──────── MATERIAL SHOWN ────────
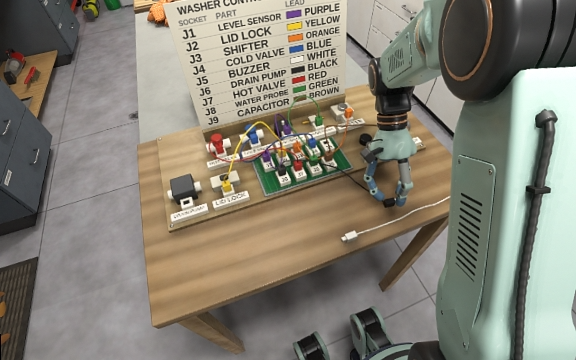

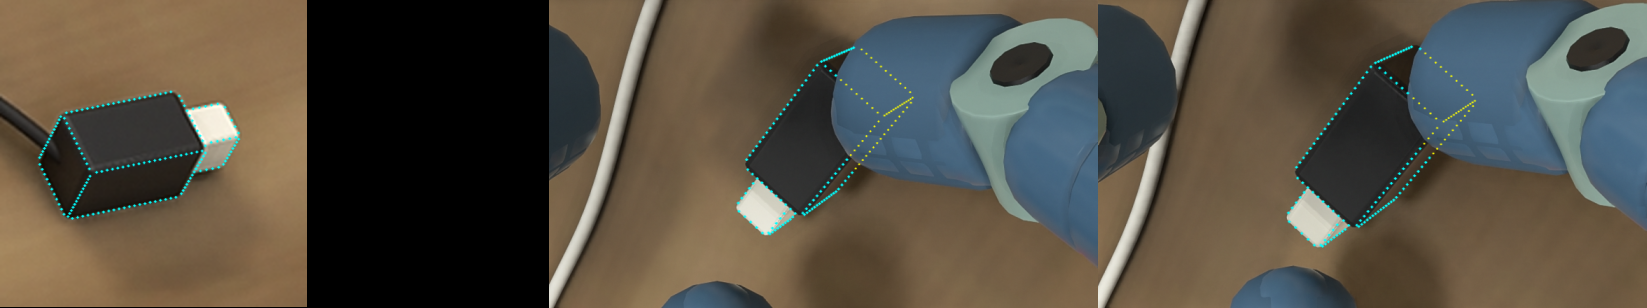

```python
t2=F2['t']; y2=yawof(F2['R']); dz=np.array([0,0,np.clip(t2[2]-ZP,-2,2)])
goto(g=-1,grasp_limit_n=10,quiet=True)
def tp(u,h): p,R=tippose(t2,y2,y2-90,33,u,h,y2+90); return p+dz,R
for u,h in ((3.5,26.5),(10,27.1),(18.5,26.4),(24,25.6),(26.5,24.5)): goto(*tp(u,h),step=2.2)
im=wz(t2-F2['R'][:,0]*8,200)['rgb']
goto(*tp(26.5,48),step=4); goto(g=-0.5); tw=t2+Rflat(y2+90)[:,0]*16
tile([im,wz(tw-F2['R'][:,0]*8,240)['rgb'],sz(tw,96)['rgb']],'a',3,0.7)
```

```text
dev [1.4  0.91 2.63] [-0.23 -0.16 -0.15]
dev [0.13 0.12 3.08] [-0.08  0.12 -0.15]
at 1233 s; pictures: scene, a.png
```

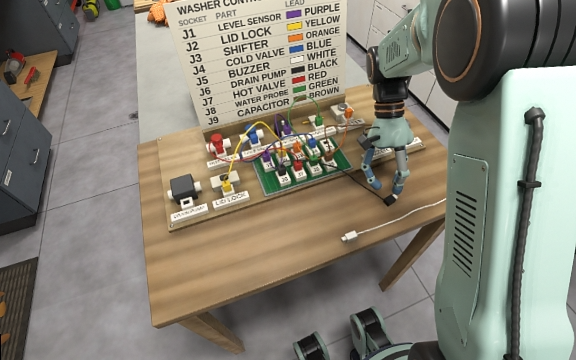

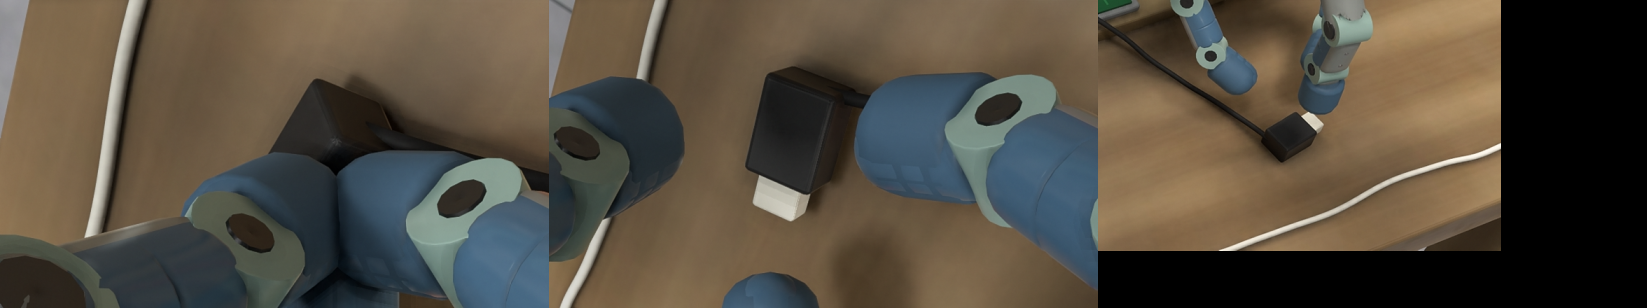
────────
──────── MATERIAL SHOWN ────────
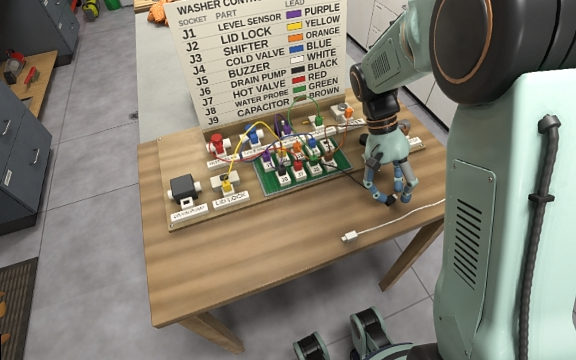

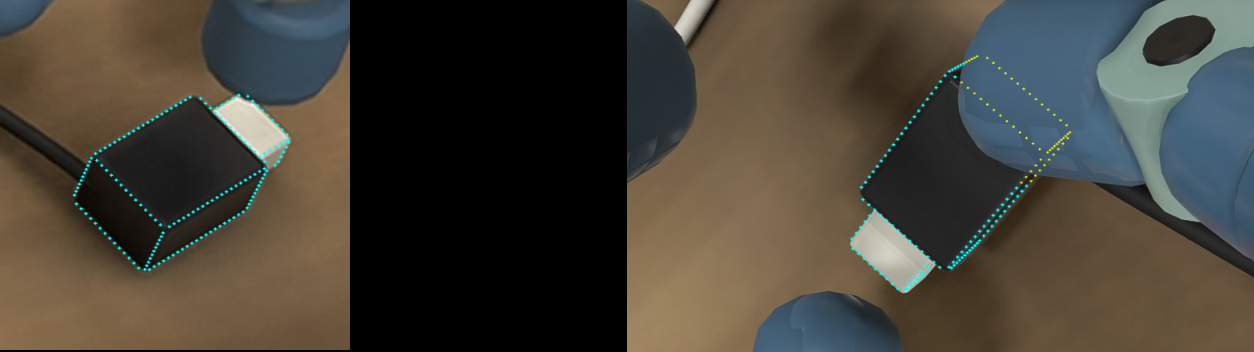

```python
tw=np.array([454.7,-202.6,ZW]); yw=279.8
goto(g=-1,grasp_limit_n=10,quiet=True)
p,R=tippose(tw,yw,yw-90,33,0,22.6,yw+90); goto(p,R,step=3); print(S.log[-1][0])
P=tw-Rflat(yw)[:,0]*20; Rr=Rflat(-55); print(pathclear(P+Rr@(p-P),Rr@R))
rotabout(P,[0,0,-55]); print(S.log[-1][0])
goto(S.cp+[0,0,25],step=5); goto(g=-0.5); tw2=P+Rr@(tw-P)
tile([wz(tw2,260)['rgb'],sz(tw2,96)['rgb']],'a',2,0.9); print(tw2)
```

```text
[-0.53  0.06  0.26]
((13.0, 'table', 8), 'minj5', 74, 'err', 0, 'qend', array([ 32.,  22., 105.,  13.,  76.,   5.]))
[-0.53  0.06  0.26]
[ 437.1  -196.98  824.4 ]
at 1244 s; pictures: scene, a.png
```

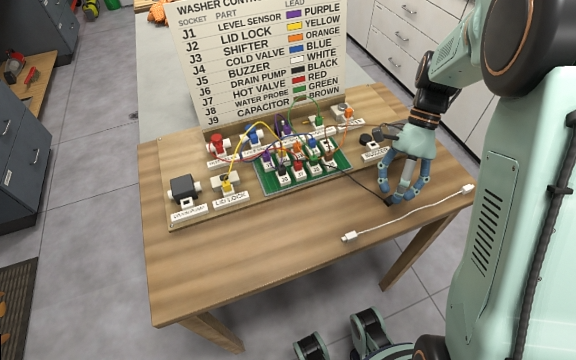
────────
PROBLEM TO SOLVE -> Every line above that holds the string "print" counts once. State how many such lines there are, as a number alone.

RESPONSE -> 4